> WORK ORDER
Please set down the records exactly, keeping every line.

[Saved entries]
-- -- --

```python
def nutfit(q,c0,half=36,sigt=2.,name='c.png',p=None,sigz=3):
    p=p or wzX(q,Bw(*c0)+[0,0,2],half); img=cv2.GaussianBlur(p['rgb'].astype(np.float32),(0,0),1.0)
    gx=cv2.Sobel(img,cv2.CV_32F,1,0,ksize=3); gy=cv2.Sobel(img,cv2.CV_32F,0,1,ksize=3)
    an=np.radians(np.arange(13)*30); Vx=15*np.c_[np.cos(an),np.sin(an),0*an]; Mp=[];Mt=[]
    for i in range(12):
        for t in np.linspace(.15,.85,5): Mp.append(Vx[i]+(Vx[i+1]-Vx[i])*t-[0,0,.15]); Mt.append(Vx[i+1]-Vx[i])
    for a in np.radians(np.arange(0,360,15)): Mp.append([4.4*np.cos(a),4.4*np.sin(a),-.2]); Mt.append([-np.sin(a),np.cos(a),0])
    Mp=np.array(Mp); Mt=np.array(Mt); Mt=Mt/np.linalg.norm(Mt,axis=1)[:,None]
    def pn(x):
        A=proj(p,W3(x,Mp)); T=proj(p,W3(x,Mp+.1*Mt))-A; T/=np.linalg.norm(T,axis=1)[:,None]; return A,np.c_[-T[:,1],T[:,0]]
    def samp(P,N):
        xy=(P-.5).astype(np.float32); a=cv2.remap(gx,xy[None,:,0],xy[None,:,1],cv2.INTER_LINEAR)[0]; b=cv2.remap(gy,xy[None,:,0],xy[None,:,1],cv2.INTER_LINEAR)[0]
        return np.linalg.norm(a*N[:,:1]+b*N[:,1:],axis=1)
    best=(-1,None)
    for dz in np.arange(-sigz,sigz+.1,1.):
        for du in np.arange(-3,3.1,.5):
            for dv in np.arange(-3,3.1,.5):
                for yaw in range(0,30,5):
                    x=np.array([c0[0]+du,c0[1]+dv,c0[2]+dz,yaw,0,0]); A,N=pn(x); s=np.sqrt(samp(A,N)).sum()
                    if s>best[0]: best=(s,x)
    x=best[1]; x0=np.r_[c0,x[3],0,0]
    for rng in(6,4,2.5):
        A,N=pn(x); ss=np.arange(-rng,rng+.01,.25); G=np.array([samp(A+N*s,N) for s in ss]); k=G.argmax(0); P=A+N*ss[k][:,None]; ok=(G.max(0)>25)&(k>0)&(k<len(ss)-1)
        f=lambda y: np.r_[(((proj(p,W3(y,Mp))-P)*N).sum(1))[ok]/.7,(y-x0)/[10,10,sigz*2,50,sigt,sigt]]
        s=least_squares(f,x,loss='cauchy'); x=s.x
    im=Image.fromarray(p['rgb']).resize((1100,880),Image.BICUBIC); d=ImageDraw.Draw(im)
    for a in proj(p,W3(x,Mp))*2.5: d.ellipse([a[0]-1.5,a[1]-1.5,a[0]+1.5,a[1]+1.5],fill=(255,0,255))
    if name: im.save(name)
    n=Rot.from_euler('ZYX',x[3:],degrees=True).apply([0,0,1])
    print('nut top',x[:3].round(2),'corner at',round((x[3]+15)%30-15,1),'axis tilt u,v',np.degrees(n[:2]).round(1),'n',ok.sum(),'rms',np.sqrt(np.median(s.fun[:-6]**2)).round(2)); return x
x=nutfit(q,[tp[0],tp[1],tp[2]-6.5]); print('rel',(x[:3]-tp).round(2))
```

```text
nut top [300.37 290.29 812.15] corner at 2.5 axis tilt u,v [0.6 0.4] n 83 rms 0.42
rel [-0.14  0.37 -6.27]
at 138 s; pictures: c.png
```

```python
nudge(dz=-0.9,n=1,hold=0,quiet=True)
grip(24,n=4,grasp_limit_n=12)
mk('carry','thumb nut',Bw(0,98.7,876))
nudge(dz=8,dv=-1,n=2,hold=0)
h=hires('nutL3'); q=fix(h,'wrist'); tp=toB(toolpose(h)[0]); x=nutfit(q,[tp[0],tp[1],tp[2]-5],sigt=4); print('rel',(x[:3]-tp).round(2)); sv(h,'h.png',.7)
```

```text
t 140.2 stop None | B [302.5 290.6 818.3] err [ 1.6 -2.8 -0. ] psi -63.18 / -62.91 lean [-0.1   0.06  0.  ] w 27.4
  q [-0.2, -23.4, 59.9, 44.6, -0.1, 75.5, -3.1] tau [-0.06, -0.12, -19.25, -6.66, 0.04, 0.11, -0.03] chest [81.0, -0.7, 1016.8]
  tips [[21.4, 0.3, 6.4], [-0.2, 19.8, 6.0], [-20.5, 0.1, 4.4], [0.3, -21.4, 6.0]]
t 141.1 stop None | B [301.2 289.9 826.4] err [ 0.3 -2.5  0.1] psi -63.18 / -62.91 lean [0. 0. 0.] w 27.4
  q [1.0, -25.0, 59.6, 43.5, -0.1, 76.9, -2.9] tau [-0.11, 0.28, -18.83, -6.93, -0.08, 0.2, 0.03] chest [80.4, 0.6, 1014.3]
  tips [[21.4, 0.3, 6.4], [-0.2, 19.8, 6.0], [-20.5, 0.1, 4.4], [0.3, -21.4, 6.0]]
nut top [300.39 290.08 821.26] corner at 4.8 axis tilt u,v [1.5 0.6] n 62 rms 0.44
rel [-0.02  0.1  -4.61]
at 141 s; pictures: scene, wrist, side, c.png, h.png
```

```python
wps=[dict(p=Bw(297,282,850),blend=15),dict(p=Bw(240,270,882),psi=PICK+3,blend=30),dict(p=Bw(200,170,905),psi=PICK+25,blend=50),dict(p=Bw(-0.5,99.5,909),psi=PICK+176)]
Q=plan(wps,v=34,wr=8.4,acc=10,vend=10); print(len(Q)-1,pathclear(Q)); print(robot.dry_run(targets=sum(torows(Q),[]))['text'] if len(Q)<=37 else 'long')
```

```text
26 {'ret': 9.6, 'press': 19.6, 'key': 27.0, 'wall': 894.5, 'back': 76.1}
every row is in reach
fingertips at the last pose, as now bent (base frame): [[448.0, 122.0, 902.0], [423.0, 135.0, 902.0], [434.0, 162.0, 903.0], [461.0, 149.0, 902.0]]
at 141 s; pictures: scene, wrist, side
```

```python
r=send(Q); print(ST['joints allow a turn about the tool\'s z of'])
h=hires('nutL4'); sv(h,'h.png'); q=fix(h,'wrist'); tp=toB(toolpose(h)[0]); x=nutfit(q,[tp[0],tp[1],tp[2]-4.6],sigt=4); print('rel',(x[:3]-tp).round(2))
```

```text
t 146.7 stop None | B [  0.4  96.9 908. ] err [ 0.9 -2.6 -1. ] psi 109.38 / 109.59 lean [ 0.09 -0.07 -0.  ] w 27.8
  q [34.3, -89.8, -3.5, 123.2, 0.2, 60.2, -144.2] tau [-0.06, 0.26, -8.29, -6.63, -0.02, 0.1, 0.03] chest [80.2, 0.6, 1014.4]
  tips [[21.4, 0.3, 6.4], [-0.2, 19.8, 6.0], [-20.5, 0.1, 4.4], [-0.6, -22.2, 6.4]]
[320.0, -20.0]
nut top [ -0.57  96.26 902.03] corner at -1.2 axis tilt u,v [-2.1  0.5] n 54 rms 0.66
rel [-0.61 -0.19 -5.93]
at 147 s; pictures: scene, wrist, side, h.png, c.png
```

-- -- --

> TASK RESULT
```python
def nutfit(q,c0,half=36,sigt=2.,name='c.png',p=None,sigz=3):
    p=p or wzX(q,Bw(*c0)+[0,0,2],half); img=cv2.GaussianBlur(p['rgb'].astype(np.float32),(0,0),1.0)
    gx=cv2.Sobel(img,cv2.CV_32F,1,0,ksize=3); gy=cv2.Sobel(img,cv2.CV_32F,0,1,ksize=3)
    an=np.radians(np.arange(13)*30); Vx=15*np.c_[np.cos(an),np.sin(an),0*an]; Mp=[];Mt=[]
    for i in range(12):
        for t in np.linspace(.15,.85,5): Mp.append(Vx[i]+(Vx[i+1]-Vx[i])*t-[0,0,.15]); Mt.append(Vx[i+1]-Vx[i])
    for a in np.radians(np.arange(0,360,15)): Mp.append([4.4*np.cos(a),4.4*np.sin(a),-.2]); Mt.append([-np.sin(a),np.cos(a),0])
    Mp=np.array(Mp); Mt=np.array(Mt); Mt=Mt/np.linalg.norm(Mt,axis=1)[:,None]
    def pn(x):
        A=proj(p,W3(x,Mp)); T=proj(p,W3(x,Mp+.1*Mt))-A; T/=np.linalg.norm(T,axis=1)[:,None]; return A,np.c_[-T[:,1],T[:,0]]
    def samp(P,N):
        xy=(P-.5).astype(np.float32); a=cv2.remap(gx,xy[None,:,0],xy[None,:,1],cv2.INTER_LINEAR)[0]; b=cv2.remap(gy,xy[None,:,0],xy[None,:,1],cv2.INTER_LINEAR)[0]
        return np.linalg.norm(a*N[:,:1]+b*N[:,1:],axis=1)
    best=(-1,None)
    for dz in np.arange(-sigz,sigz+.1,1.):
        for du in np.arange(-3,3.1,.5):
            for dv in np.arange(-3,3.1,.5):
                for yaw in range(0,30,5):
                    x=np.array([c0[0]+du,c0[1]+dv,c0[2]+dz,yaw,0,0]); A,N=pn(x); s=np.sqrt(samp(A,N)).sum()
                    if s>best[0]: best=(s,x)
    x=best[1]; x0=np.r_[c0,x[3],0,0]
    for rng in(6,4,2.5):
        A,N=pn(x); ss=np.arange(-rng,rng+.01,.25); G=np.array([samp(A+N*s,N) for s in ss]); k=G.argmax(0); P=A+N*ss[k][:,None]; ok=(G.max(0)>25)&(k>0)&(k<len(ss)-1)
        f=lambda y: np.r_[(((proj(p,W3(y,Mp))-P)*N).sum(1))[ok]/.7,(y-x0)/[10,10,sigz*2,50,sigt,sigt]]
        s=least_squares(f,x,loss='cauchy'); x=s.x
    im=Image.fromarray(p['rgb']).resize((1100,880),Image.BICUBIC); d=ImageDraw.Draw(im)
    for a in proj(p,W3(x,Mp))*2.5: d.ellipse([a[0]-1.5,a[1]-1.5,a[0]+1.5,a[1]+1.5],fill=(255,0,255))
    if name: im.save(name)
    n=Rot.from_euler('ZYX',x[3:],degrees=True).apply([0,0,1])
    print('nut top',x[:3].round(2),'corner at',round((x[3]+15)%30-15,1),'axis tilt u,v',np.degrees(n[:2]).round(1),'n',ok.sum(),'rms',np.sqrt(np.median(s.fun[:-6]**2)).round(2)); return x
x=nutfit(q,[tp[0],tp[1],tp[2]-6.5]); print('rel',(x[:3]-tp).round(2))
```

```text
nut top [300.37 290.29 812.15] corner at 2.5 axis tilt u,v [0.6 0.4] n 83 rms 0.42
rel [-0.14  0.37 -6.27]
at 138 s; pictures: c.png
```

```python
nudge(dz=-0.9,n=1,hold=0,quiet=True)
grip(24,n=4,grasp_limit_n=12)
mk('carry','thumb nut',Bw(0,98.7,876))
nudge(dz=8,dv=-1,n=2,hold=0)
h=hires('nutL3'); q=fix(h,'wrist'); tp=toB(toolpose(h)[0]); x=nutfit(q,[tp[0],tp[1],tp[2]-5],sigt=4); print('rel',(x[:3]-tp).round(2)); sv(h,'h.png',.7)
```

```text
t 140.2 stop None | B [302.5 290.6 818.3] err [ 1.6 -2.8 -0. ] psi -63.18 / -62.91 lean [-0.1   0.06  0.  ] w 27.4
  q [-0.2, -23.4, 59.9, 44.6, -0.1, 75.5, -3.1] tau [-0.06, -0.12, -19.25, -6.66, 0.04, 0.11, -0.03] chest [81.0, -0.7, 1016.8]
  tips [[21.4, 0.3, 6.4], [-0.2, 19.8, 6.0], [-20.5, 0.1, 4.4], [0.3, -21.4, 6.0]]
t 141.1 stop None | B [301.2 289.9 826.4] err [ 0.3 -2.5  0.1] psi -63.18 / -62.91 lean [0. 0. 0.] w 27.4
  q [1.0, -25.0, 59.6, 43.5, -0.1, 76.9, -2.9] tau [-0.11, 0.28, -18.83, -6.93, -0.08, 0.2, 0.03] chest [80.4, 0.6, 1014.3]
  tips [[21.4, 0.3, 6.4], [-0.2, 19.8, 6.0], [-20.5, 0.1, 4.4], [0.3, -21.4, 6.0]]
nut top [300.39 290.08 821.26] corner at 4.8 axis tilt u,v [1.5 0.6] n 62 rms 0.44
rel [-0.02  0.1  -4.61]
at 141 s; pictures: scene, wrist, side, c.png, h.png
```

```python
wps=[dict(p=Bw(297,282,850),blend=15),dict(p=Bw(240,270,882),psi=PICK+3,blend=30),dict(p=Bw(200,170,905),psi=PICK+25,blend=50),dict(p=Bw(-0.5,99.5,909),psi=PICK+176)]
Q=plan(wps,v=34,wr=8.4,acc=10,vend=10); print(len(Q)-1,pathclear(Q)); print(robot.dry_run(targets=sum(torows(Q),[]))['text'] if len(Q)<=37 else 'long')
```

```text
26 {'ret': 9.6, 'press': 19.6, 'key': 27.0, 'wall': 894.5, 'back': 76.1}
every row is in reach
fingertips at the last pose, as now bent (base frame): [[448.0, 122.0, 902.0], [423.0, 135.0, 902.0], [434.0, 162.0, 903.0], [461.0, 149.0, 902.0]]
at 141 s; pictures: scene, wrist, side
```

```python
r=send(Q); print(ST['joints allow a turn about the tool\'s z of'])
h=hires('nutL4'); sv(h,'h.png'); q=fix(h,'wrist'); tp=toB(toolpose(h)[0]); x=nutfit(q,[tp[0],tp[1],tp[2]-4.6],sigt=4); print('rel',(x[:3]-tp).round(2))
```

```text
t 146.7 stop None | B [  0.4  96.9 908. ] err [ 0.9 -2.6 -1. ] psi 109.38 / 109.59 lean [ 0.09 -0.07 -0.  ] w 27.8
  q [34.3, -89.8, -3.5, 123.2, 0.2, 60.2, -144.2] tau [-0.06, 0.26, -8.29, -6.63, -0.02, 0.1, 0.03] chest [80.2, 0.6, 1014.4]
  tips [[21.4, 0.3, 6.4], [-0.2, 19.8, 6.0], [-20.5, 0.1, 4.4], [-0.6, -22.2, 6.4]]
[320.0, -20.0]
nut top [ -0.57  96.26 902.03] corner at -1.2 axis tilt u,v [-2.1  0.5] n 54 rms 0.66
rel [-0.61 -0.19 -5.93]
at 147 s; pictures: scene, wrist, side, h.png, c.png
```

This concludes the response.